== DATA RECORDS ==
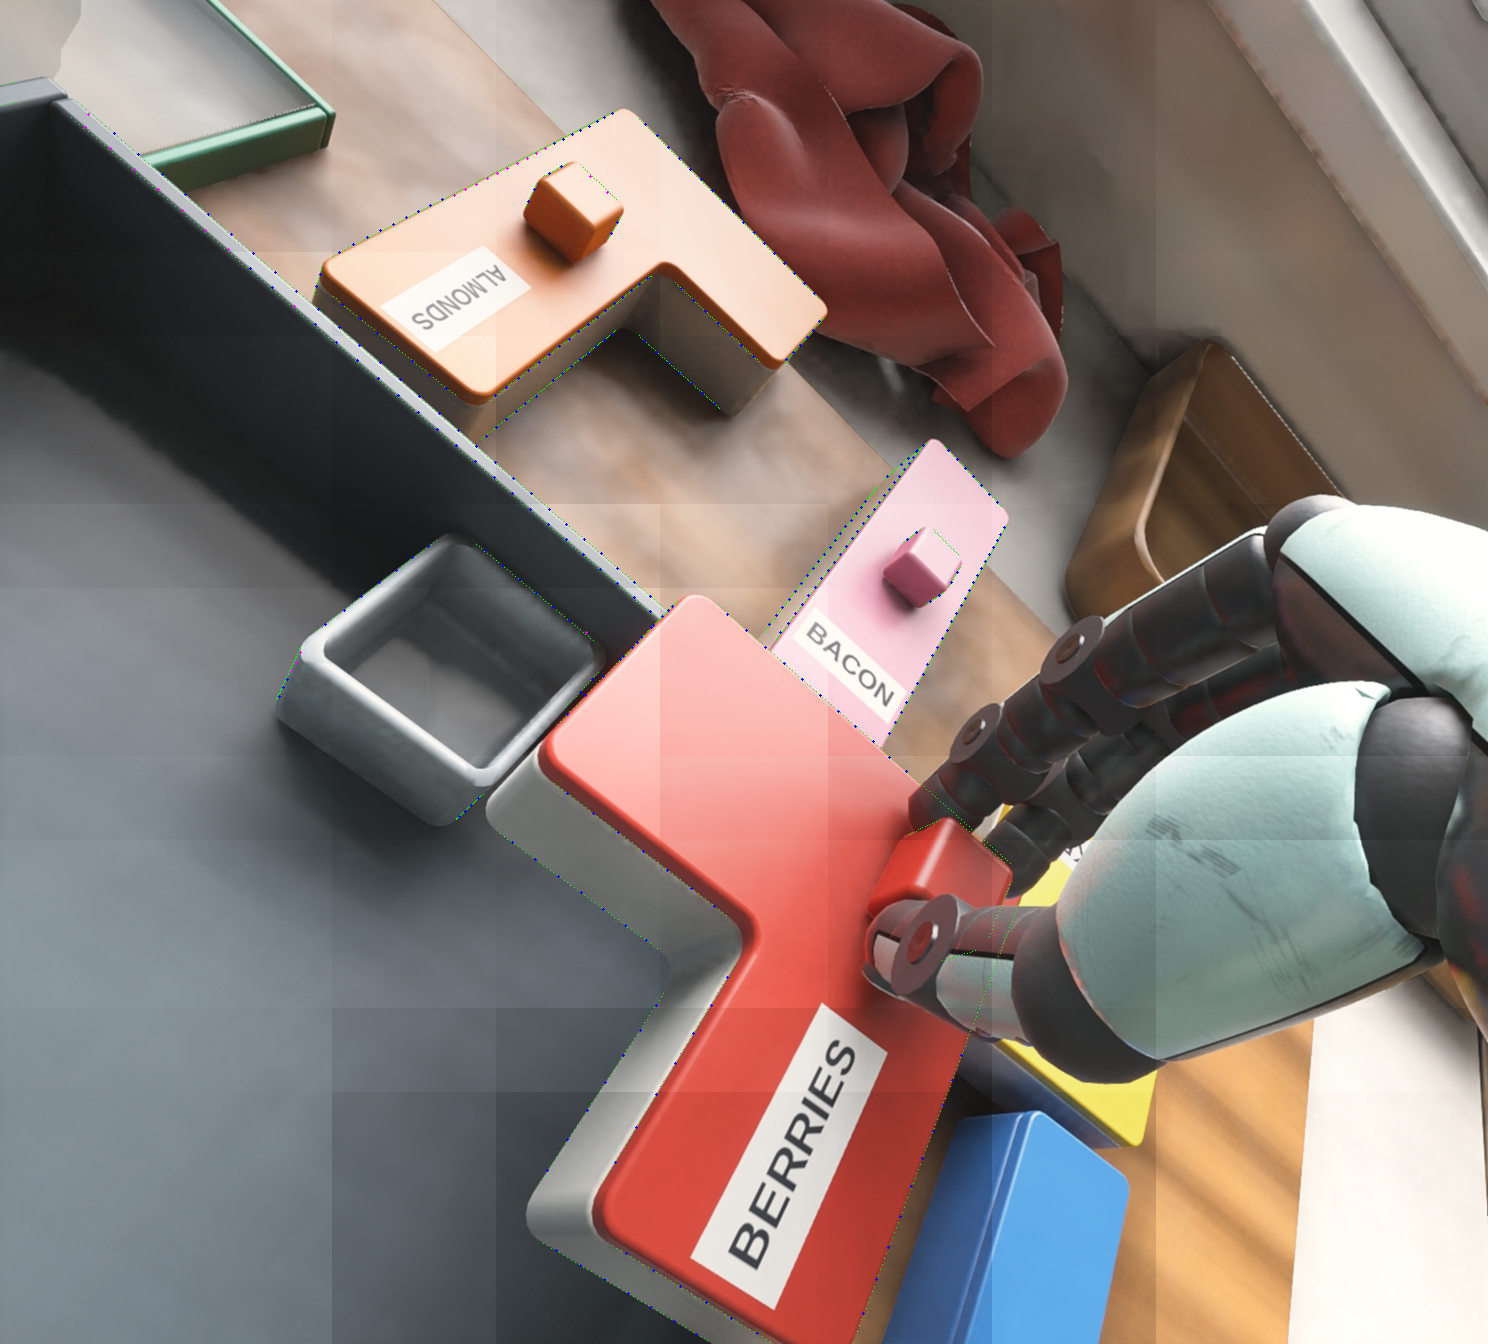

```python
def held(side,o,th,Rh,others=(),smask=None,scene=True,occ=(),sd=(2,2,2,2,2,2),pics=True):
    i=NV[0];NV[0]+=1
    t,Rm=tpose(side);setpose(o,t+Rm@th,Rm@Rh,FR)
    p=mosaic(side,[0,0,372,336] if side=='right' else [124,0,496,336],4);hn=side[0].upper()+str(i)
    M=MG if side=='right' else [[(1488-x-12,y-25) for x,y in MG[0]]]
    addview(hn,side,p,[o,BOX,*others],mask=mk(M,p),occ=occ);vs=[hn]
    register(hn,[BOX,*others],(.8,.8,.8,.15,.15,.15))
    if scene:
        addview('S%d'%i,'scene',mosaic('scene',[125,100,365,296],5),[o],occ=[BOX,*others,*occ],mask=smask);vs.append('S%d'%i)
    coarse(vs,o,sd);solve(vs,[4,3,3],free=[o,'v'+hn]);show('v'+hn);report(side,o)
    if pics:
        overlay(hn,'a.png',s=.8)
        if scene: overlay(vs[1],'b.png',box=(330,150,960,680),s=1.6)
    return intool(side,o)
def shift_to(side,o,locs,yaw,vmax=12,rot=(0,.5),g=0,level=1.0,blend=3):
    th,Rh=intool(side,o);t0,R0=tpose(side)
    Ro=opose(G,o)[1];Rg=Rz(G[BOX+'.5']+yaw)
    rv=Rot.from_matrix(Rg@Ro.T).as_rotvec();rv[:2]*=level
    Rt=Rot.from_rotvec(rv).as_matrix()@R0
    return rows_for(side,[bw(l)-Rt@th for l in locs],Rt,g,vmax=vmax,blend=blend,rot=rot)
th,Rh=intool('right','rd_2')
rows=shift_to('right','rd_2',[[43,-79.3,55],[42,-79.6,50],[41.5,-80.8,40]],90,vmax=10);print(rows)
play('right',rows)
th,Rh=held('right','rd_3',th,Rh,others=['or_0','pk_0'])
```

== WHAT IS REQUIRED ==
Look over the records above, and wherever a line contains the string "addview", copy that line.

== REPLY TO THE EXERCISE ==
    addview(hn,side,p,[o,BOX,*others],mask=mk(M,p),occ=occ);vs=[hn]
        addview('S%d'%i,'scene',mosaic('scene',[125,100,365,296],5),[o],occ=[BOX,*others,*occ],mask=smask);vs.append('S%d'%i)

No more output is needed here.